Residentes de aldeias próximas estão animados, se preocupados.

“Os estudos que foram feitos não foram em colaboração com a comuna de Ngueniene”, disse Pape Massamba Thiaw, conselheiro municipal e presidente da comissão de juventude para Ngueniene.

Ele está preocupado com a desconexão entre a cultura ocidental e senegalesa, com o impacto no meio ambiente e com a possibilidade de os hotéis mais pequenos nas proximidades se dobrarem, disse ele.

Ele também quer ter a certeza que os jovens senegaleses vão trabalhar em escritórios, e não apenas na construção ou recolha de lixo.

“Eu não quero que sejamos apenas trabalhadores diurnos”. Temos que estar entre os gestores”, disse ele.

Martin disse que a KE International assegurará que os empreiteiros destinem 90% dos empregos aos locais e construirá faculdades para treinar os locais em novas habilidades.

Embora Martin tenha dito que foram feitos estudos de impacto ambiental e social, Thiaw disse que nenhum estudo envolveu a comunidade ou foi compartilhado com os líderes locais.

O chefe da Companhia de Desenvolvimento e Promoção das Zonas Costeiras e Turísticas do Senegal (SAPCO), a agência estatal que lidera o projecto, disse que os estudos ainda estavam em curso.

“Uma vez que o projecto não é 100% liderado pela comuna de Ngueniene, é provável que haja receios e preocupações com ele”, disse Thiaw à Fundação Thomson Reuters.

“Até agora não houve problemas. Os problemas surgirão no momento em que suas promessas não forem cumpridas”

Uma pedra marca o local onde Akon City será construída em Mbodiene, Senegal, em 14 de novembro de 2020. Thomson Reuters Foundation/Nellie Peyton

DIREITOS DA TERRA

As terras destinadas à Cidade de Akon, uma extensão entre a estrada e o oceano, já não podem ser cultivadas, pois são pesadas com argila e água salgada, disse o prefeito Ndao.

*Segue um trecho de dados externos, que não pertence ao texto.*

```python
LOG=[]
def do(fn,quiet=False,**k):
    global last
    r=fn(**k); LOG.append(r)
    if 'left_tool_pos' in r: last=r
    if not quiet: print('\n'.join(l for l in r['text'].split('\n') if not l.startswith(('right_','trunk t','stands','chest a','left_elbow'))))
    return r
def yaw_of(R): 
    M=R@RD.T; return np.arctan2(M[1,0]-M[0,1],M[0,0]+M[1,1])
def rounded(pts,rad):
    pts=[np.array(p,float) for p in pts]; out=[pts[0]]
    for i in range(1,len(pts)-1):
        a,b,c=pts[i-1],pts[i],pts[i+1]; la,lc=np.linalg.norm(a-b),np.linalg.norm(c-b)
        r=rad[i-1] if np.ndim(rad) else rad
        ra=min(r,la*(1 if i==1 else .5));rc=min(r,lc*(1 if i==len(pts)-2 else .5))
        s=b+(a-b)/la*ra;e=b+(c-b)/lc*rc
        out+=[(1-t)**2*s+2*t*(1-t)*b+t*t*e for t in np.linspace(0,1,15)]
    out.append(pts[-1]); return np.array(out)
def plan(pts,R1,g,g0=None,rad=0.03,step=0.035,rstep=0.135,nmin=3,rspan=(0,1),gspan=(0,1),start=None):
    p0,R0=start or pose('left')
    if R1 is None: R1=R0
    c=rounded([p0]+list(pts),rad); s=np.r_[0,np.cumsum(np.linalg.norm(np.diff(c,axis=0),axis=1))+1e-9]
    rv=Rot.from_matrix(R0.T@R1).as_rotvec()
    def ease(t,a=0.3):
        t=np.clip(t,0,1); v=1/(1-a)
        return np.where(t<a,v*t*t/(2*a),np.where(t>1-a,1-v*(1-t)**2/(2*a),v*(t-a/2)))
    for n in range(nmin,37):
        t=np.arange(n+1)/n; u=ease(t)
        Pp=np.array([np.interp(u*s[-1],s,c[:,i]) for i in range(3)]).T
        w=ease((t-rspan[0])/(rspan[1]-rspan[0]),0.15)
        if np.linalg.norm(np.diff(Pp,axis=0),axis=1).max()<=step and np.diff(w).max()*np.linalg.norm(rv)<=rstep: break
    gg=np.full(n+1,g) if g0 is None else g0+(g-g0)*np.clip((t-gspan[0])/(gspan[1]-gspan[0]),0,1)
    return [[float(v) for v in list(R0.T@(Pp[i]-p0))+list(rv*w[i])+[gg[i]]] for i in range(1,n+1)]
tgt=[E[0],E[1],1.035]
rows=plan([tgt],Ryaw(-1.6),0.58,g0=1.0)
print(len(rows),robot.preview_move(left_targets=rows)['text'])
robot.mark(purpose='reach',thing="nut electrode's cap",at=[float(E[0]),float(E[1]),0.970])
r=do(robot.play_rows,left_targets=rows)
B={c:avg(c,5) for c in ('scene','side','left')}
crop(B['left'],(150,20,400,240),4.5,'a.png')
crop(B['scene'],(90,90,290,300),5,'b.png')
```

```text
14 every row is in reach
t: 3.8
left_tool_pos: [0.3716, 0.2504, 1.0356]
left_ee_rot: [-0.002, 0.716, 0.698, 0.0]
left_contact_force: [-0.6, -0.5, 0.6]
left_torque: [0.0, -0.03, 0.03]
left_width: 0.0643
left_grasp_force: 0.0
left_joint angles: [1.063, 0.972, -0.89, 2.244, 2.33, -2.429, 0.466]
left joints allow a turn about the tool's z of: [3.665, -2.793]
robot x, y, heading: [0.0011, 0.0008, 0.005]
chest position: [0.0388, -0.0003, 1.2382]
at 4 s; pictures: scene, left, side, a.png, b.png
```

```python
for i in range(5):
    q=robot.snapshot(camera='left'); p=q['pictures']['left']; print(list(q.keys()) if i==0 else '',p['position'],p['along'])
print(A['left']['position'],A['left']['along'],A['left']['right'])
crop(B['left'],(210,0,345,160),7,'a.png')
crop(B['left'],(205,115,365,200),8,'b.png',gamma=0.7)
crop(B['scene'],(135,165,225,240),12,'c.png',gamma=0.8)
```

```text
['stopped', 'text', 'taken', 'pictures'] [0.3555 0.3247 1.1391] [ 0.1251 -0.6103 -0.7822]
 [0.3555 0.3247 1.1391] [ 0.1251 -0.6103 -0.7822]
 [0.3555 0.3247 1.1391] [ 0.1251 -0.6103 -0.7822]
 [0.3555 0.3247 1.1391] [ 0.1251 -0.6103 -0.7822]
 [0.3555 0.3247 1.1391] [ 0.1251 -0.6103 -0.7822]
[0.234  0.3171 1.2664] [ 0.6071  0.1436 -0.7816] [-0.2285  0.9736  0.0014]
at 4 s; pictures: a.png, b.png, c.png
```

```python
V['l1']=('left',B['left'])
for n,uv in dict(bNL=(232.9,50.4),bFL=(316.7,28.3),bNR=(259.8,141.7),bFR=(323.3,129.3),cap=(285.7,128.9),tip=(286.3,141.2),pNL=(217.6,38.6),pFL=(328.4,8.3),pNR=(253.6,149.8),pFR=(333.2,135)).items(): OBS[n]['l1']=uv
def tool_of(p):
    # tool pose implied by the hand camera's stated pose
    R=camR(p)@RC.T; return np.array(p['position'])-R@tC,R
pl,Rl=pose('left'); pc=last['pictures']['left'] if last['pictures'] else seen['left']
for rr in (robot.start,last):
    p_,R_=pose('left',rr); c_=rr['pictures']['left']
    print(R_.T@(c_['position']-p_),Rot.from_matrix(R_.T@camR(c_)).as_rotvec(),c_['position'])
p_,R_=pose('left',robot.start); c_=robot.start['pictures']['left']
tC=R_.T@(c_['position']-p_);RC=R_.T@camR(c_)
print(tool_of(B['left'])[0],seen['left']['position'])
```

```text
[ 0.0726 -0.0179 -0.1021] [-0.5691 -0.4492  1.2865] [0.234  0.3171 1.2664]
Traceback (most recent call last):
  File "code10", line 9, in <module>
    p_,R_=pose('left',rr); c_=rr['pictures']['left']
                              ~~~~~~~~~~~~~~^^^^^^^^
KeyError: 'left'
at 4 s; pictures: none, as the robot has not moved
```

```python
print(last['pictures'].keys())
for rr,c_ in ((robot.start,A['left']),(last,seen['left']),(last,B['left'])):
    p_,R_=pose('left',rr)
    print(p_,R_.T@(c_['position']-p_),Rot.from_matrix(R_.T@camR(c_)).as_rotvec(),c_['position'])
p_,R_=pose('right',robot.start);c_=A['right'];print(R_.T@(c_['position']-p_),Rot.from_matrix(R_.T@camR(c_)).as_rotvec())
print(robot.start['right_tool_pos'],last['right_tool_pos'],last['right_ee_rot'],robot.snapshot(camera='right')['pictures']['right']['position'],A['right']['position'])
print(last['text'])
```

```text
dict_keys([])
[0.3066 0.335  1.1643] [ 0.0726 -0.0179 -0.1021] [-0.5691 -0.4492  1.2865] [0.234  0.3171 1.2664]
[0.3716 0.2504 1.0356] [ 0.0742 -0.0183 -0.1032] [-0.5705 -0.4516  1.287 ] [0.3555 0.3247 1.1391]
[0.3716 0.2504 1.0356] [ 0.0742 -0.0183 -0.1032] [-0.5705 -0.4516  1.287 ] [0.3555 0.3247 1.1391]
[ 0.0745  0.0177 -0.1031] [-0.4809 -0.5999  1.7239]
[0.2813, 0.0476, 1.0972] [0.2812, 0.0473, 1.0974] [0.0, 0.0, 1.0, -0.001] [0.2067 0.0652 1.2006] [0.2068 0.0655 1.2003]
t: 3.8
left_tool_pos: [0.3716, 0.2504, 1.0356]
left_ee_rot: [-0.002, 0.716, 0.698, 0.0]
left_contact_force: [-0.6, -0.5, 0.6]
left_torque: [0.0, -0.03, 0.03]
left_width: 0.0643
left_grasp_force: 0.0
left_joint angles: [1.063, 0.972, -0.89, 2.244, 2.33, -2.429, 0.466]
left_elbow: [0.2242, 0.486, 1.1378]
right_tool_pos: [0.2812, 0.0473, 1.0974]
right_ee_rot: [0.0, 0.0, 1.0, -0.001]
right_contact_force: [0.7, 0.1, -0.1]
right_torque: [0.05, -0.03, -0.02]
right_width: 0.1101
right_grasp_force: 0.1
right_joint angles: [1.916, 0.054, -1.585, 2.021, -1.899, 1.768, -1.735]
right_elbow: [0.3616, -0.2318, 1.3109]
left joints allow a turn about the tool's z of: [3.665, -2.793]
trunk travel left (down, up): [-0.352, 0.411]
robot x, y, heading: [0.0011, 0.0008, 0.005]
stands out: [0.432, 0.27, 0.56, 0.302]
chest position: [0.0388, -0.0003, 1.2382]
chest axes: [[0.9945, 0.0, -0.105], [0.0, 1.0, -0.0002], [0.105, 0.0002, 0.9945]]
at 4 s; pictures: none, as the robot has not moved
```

Em 2009 foi cedida ao estado, para futuro desenvolvimento turístico pelo SAPCO. Mas muitos dos aldeões que deviam compensação nunca foram pagos, disseram fontes do governo.

De acordo com documentos vistos pela Fundação Thomson Reuters, o governo declarou em 2014 que 1,8 bilhões de francos CFA ($3.35 milhões) era devido a 385 pessoas para um total de 504 hectares em Mbodiene e 110 hectares na vizinha Pointe Sarene.

Um funcionário do governo local, não autorizado a falar sobre o assunto, disse que um pouco menos da metade do dinheiro foi pago.

“Nós pagamos uma parte em torno de Pointe Sarene. Tentamos priorizar para que os moradores de Mbodiene sejam pagos”, disse Aliou Sow, diretor-geral da SAPCO, acrescentando que os pagamentos estão “em processo de regularização”.

A primeira fase da cidade de Akon será construída em 55 hectares, disse Bakri, mas o plano a longo prazo é usar todos os 504 hectares em Mbodiene. Até agora um acordo com a SAPCO só foi finalizado para os 55 hectares, disse ele.

KE Internacional, cujo site diz que a cidade estará localizada em 2.000 hectares (800 hectares), recusou-se a comentar a questão da compensação aos antigos proprietários de terras.

Interessado pelo projecto, o capítulo senegalês da Transparência Internacional escreveu ao ministro do Turismo em Setembro a pedir esclarecimentos sobre o regime accionista, os direitos de propriedade, os estudos de impacto e mais.

Numa resposta escrita partilhada pelo grupo da sociedade civil, o ministro Alioune Sarr não forneceu pormenores mas disse que o projecto “obedecerá às leis e regulamentos do Senegal”.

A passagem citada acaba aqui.